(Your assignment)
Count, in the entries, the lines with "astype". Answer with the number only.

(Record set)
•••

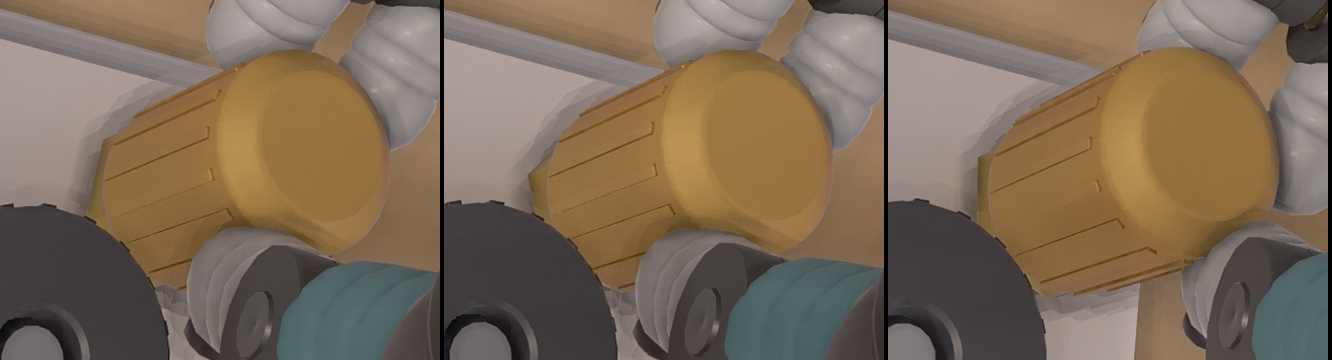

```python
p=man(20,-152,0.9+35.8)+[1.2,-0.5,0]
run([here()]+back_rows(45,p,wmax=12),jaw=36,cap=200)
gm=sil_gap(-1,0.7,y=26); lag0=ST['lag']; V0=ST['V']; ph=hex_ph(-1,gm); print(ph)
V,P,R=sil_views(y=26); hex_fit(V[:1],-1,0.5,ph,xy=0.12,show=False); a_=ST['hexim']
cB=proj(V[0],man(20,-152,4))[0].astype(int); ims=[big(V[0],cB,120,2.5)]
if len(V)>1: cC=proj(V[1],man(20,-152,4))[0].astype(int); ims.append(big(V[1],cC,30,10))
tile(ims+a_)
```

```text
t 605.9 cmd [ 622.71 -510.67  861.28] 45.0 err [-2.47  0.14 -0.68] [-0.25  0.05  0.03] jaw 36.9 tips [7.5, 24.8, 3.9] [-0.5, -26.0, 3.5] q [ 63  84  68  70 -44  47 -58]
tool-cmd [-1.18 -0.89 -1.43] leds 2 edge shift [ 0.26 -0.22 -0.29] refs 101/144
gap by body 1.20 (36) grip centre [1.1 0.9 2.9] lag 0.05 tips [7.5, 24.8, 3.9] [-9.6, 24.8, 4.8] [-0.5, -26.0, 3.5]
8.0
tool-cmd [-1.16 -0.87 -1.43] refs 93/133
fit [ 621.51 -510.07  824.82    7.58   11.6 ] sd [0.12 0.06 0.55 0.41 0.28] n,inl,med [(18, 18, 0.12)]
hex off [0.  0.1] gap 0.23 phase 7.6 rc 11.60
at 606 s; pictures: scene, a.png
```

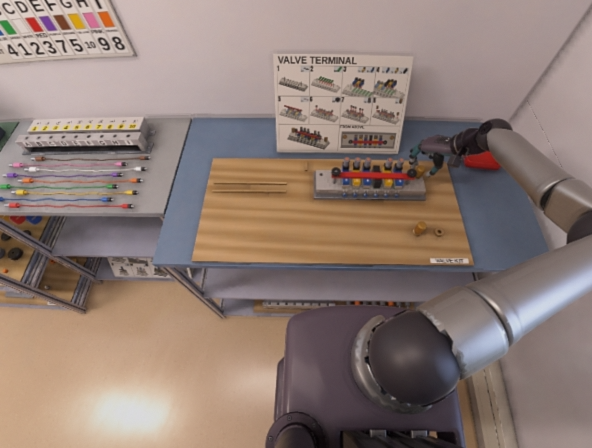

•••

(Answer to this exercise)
2